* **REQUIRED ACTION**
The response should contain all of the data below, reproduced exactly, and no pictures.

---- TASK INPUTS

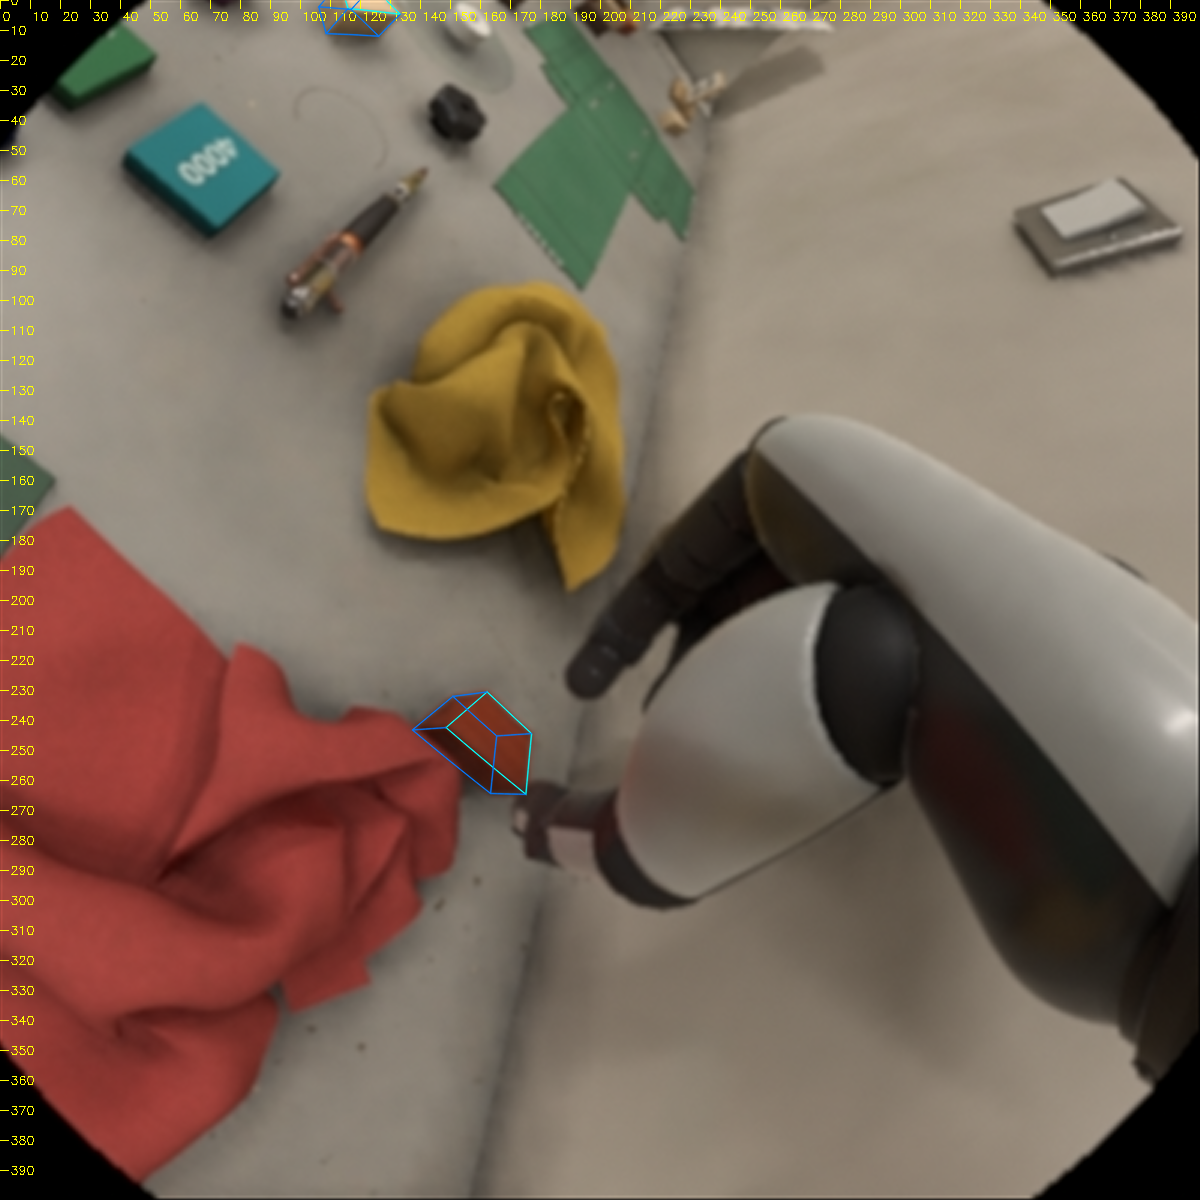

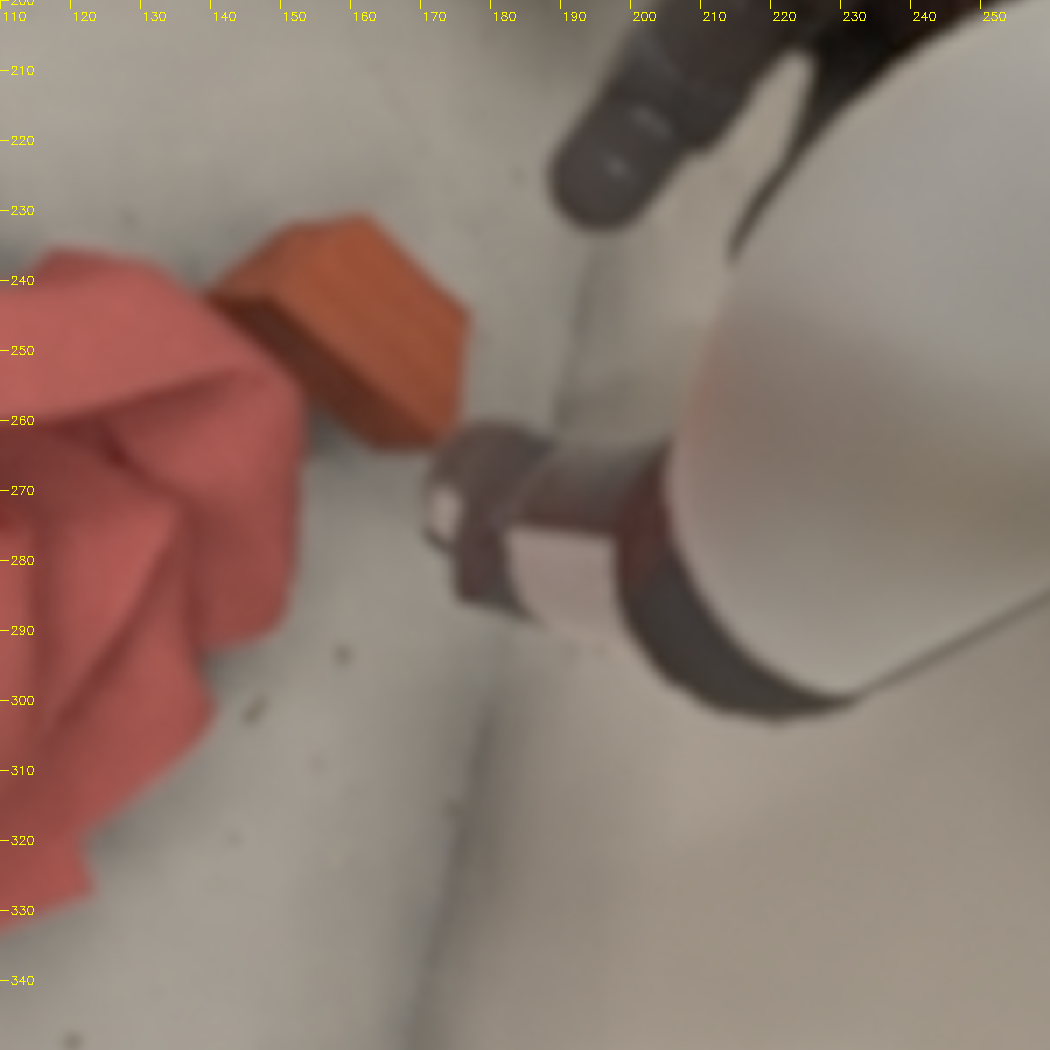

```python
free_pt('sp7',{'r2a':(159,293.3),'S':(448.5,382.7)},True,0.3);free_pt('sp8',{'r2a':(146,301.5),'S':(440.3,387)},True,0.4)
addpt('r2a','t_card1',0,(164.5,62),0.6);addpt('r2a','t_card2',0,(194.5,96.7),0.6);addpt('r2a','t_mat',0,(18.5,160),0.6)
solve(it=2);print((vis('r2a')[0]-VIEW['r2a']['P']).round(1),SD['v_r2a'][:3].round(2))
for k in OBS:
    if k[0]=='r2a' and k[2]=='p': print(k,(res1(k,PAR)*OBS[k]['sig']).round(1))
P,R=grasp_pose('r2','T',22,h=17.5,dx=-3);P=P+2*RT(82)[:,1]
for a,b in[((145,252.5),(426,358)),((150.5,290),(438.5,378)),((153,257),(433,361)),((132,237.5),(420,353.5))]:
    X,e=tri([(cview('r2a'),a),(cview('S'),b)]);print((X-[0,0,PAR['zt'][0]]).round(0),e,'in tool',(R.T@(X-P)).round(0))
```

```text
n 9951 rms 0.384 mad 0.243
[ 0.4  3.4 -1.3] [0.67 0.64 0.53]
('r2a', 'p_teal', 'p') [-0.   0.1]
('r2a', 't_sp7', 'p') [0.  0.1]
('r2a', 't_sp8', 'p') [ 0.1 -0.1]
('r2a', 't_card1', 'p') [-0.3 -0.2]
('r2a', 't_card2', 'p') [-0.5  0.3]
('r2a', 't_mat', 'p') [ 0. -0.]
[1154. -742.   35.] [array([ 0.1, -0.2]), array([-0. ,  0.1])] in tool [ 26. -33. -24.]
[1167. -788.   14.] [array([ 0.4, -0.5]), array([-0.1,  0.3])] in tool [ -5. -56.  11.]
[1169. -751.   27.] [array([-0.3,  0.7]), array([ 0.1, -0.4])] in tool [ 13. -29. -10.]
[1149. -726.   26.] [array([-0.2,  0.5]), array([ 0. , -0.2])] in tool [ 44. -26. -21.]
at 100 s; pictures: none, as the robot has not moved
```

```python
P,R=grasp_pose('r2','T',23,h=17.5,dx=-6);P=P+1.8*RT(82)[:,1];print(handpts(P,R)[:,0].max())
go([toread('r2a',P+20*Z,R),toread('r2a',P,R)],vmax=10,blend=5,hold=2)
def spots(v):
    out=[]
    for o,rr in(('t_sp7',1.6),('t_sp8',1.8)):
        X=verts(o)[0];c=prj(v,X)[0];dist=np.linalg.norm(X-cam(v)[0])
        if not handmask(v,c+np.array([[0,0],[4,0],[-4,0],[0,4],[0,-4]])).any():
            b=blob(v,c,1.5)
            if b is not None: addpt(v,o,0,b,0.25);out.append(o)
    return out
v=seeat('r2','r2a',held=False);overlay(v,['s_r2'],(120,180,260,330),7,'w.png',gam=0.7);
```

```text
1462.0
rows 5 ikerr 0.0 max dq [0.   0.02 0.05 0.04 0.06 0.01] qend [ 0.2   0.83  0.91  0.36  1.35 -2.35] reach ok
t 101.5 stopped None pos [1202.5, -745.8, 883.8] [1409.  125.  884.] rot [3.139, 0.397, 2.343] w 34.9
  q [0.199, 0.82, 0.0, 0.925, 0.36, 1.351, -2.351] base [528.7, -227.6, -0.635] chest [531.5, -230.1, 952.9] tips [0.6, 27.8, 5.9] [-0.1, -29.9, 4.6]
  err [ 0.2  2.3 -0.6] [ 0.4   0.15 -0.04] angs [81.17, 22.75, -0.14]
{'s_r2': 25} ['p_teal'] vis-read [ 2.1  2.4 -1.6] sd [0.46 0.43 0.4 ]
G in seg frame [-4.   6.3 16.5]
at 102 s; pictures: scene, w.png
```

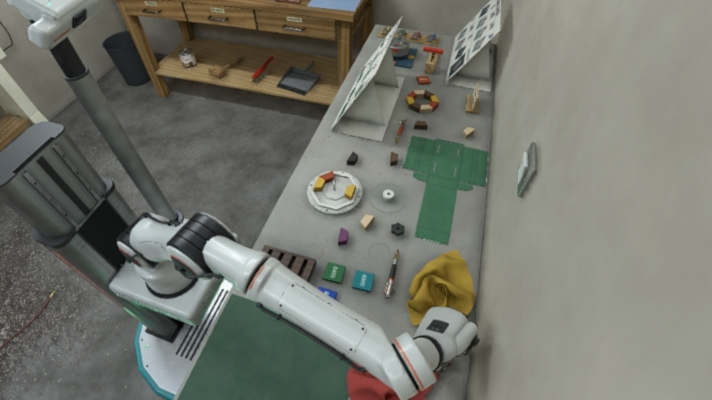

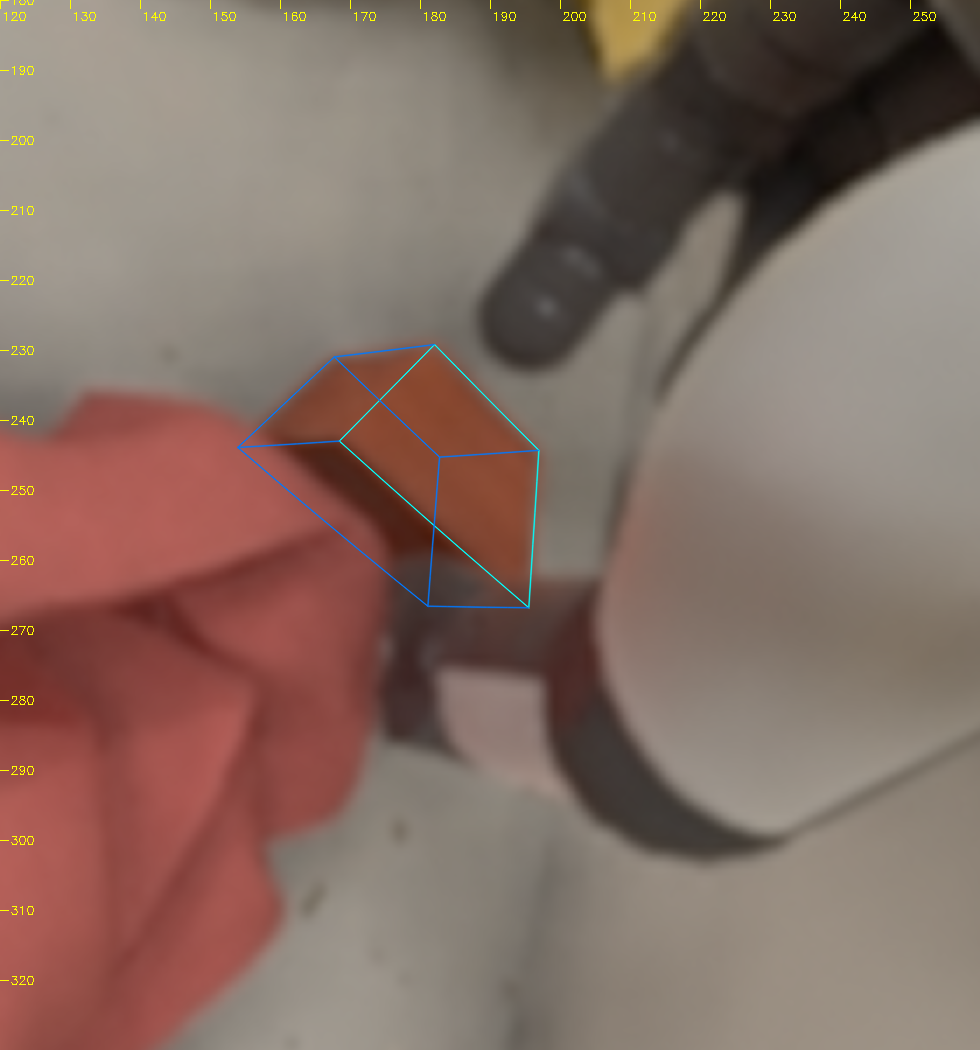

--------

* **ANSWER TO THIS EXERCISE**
```python
free_pt('sp7',{'r2a':(159,293.3),'S':(448.5,382.7)},True,0.3);free_pt('sp8',{'r2a':(146,301.5),'S':(440.3,387)},True,0.4)
addpt('r2a','t_card1',0,(164.5,62),0.6);addpt('r2a','t_card2',0,(194.5,96.7),0.6);addpt('r2a','t_mat',0,(18.5,160),0.6)
solve(it=2);print((vis('r2a')[0]-VIEW['r2a']['P']).round(1),SD['v_r2a'][:3].round(2))
for k in OBS:
    if k[0]=='r2a' and k[2]=='p': print(k,(res1(k,PAR)*OBS[k]['sig']).round(1))
P,R=grasp_pose('r2','T',22,h=17.5,dx=-3);P=P+2*RT(82)[:,1]
for a,b in[((145,252.5),(426,358)),((150.5,290),(438.5,378)),((153,257),(433,361)),((132,237.5),(420,353.5))]:
    X,e=tri([(cview('r2a'),a),(cview('S'),b)]);print((X-[0,0,PAR['zt'][0]]).round(0),e,'in tool',(R.T@(X-P)).round(0))
```

```text
n 9951 rms 0.384 mad 0.243
[ 0.4  3.4 -1.3] [0.67 0.64 0.53]
('r2a', 'p_teal', 'p') [-0.   0.1]
('r2a', 't_sp7', 'p') [0.  0.1]
('r2a', 't_sp8', 'p') [ 0.1 -0.1]
('r2a', 't_card1', 'p') [-0.3 -0.2]
('r2a', 't_card2', 'p') [-0.5  0.3]
('r2a', 't_mat', 'p') [ 0. -0.]
[1154. -742.   35.] [array([ 0.1, -0.2]), array([-0. ,  0.1])] in tool [ 26. -33. -24.]
[1167. -788.   14.] [array([ 0.4, -0.5]), array([-0.1,  0.3])] in tool [ -5. -56.  11.]
[1169. -751.   27.] [array([-0.3,  0.7]), array([ 0.1, -0.4])] in tool [ 13. -29. -10.]
[1149. -726.   26.] [array([-0.2,  0.5]), array([ 0. , -0.2])] in tool [ 44. -26. -21.]
at 100 s; pictures: none, as the robot has not moved
```

```python
P,R=grasp_pose('r2','T',23,h=17.5,dx=-6);P=P+1.8*RT(82)[:,1];print(handpts(P,R)[:,0].max())
go([toread('r2a',P+20*Z,R),toread('r2a',P,R)],vmax=10,blend=5,hold=2)
def spots(v):
    out=[]
    for o,rr in(('t_sp7',1.6),('t_sp8',1.8)):
        X=verts(o)[0];c=prj(v,X)[0];dist=np.linalg.norm(X-cam(v)[0])
        if not handmask(v,c+np.array([[0,0],[4,0],[-4,0],[0,4],[0,-4]])).any():
            b=blob(v,c,1.5)
            if b is not None: addpt(v,o,0,b,0.25);out.append(o)
    return out
v=seeat('r2','r2a',held=False);overlay(v,['s_r2'],(120,180,260,330),7,'w.png',gam=0.7);
```

```text
1462.0
rows 5 ikerr 0.0 max dq [0.   0.02 0.05 0.04 0.06 0.01] qend [ 0.2   0.83  0.91  0.36  1.35 -2.35] reach ok
t 101.5 stopped None pos [1202.5, -745.8, 883.8] [1409.  125.  884.] rot [3.139, 0.397, 2.343] w 34.9
  q [0.199, 0.82, 0.0, 0.925, 0.36, 1.351, -2.351] base [528.7, -227.6, -0.635] chest [531.5, -230.1, 952.9] tips [0.6, 27.8, 5.9] [-0.1, -29.9, 4.6]
  err [ 0.2  2.3 -0.6] [ 0.4   0.15 -0.04] angs [81.17, 22.75, -0.14]
{'s_r2': 25} ['p_teal'] vis-read [ 2.1  2.4 -1.6] sd [0.46 0.43 0.4 ]
G in seg frame [-4.   6.3 16.5]
at 102 s; pictures: scene, w.png
```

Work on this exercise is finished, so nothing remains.